As journalist Anand Gopal reported on his return from Syria in April 2013, Syrian rebels are “remarkably organized,” something he hadn’t seen in Egypt or Libya. And they are inventive. Demonstrations are sometimes made up of flash mobs that Assad’s soldiers can’t catch, or take place in narrow alleys where cops can’t corner protesters. In one town, the men grow beards to appear devout so that they can get arms from Islamist sources that have more weapons.

The job of the Free Syrian Army is armed self-defense of cities, towns and villages. Despite accounts of wide-spread foreign involvement, the majority of soldiers are Syrian civilians turned fighters or deserters from the regime’s army. They are fighting a guerrilla war against vastly superior air power.

Increasingly, however, the opposition forces include mercenary jihadists, some of them from outside Syria. They are paid by Saudi Arabia and Qatar, countries friendly to the United States. Clashes between native Syrians in the FSA and the jihadists have intensified, partly because the Syrian fighters and their families are repulsed by fundamentalist Muslim practices.
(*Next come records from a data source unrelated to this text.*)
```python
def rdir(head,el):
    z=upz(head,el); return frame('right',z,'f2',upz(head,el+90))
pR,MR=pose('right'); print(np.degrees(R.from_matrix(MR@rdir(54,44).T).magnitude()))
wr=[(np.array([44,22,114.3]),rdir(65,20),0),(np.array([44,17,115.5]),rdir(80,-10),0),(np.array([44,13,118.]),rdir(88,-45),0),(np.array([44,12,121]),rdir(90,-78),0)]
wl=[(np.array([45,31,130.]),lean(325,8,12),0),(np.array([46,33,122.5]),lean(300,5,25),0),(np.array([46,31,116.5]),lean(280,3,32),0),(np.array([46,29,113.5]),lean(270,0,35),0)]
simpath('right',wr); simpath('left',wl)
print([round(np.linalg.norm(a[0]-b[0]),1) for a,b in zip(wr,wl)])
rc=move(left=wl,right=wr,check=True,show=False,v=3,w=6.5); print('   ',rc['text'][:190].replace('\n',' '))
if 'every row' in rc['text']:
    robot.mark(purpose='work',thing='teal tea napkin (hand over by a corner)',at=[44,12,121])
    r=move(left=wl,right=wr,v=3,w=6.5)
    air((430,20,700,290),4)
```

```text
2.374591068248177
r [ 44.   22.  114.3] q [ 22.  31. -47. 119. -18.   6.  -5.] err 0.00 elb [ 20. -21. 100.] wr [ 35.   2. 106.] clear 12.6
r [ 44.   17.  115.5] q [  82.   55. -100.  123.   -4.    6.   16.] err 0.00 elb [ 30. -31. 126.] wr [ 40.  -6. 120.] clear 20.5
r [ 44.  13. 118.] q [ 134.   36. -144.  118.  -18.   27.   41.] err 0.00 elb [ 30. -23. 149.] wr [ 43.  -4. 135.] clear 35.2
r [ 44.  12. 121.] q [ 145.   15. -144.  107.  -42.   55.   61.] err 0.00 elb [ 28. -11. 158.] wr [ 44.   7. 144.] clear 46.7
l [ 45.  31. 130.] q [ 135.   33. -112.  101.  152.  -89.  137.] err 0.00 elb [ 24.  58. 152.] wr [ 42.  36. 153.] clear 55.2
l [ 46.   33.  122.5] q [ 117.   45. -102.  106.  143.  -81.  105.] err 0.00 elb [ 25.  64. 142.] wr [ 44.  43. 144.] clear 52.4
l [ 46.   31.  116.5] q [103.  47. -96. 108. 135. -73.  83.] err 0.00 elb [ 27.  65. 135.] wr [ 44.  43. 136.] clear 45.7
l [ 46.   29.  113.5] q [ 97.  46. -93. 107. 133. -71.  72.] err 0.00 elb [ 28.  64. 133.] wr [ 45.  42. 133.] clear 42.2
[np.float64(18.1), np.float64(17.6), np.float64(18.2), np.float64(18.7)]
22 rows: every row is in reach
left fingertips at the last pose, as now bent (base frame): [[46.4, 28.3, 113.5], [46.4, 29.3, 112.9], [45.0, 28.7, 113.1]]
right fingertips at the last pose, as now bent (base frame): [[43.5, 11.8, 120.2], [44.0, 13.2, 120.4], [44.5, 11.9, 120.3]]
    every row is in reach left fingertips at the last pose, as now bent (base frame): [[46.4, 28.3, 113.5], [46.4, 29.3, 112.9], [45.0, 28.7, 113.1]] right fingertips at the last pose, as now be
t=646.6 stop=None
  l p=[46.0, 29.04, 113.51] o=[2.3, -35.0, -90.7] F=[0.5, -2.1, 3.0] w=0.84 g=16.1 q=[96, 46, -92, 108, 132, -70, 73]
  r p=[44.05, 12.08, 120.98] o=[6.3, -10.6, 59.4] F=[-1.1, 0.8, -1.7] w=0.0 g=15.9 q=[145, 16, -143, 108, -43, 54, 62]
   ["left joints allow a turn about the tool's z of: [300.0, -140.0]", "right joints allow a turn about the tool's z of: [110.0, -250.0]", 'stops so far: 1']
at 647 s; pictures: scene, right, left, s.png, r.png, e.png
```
With the goal of paralyzing revolution in the Middle East, the U.S. calls for an “end to the violence” and tries to maneuver peace talks among competing imperialist powers — without visible success. Most recently, a peace conference initiated by the U.S. and Russia for June 2013 in Geneva failed to materialize.

Civil war is armed self-defense. Socialists condemn war between nations as barbaric and vicious because they resolve none of the miseries of the suppressed. But war between classes within a country is very different. As V.I. Lenin wrote in 1915:

“Our attitude towards war is fundamentally different from bourgeois pacifists. … We fully regard civil wars, i.e., wars waged by the oppressed class against the oppressing class, slaves against slave-owners, serfs against land-owners, and wage workers against the bourgeoisie, as legitimate, progressive and necessary. …

“In history there have been numerous wars which, in spite of all the horrors, atrocities, distress and suffering … were progressive, i.e., benefited the development of mankind by helping to destroy the exceptionally harmful and reactionary institutions.”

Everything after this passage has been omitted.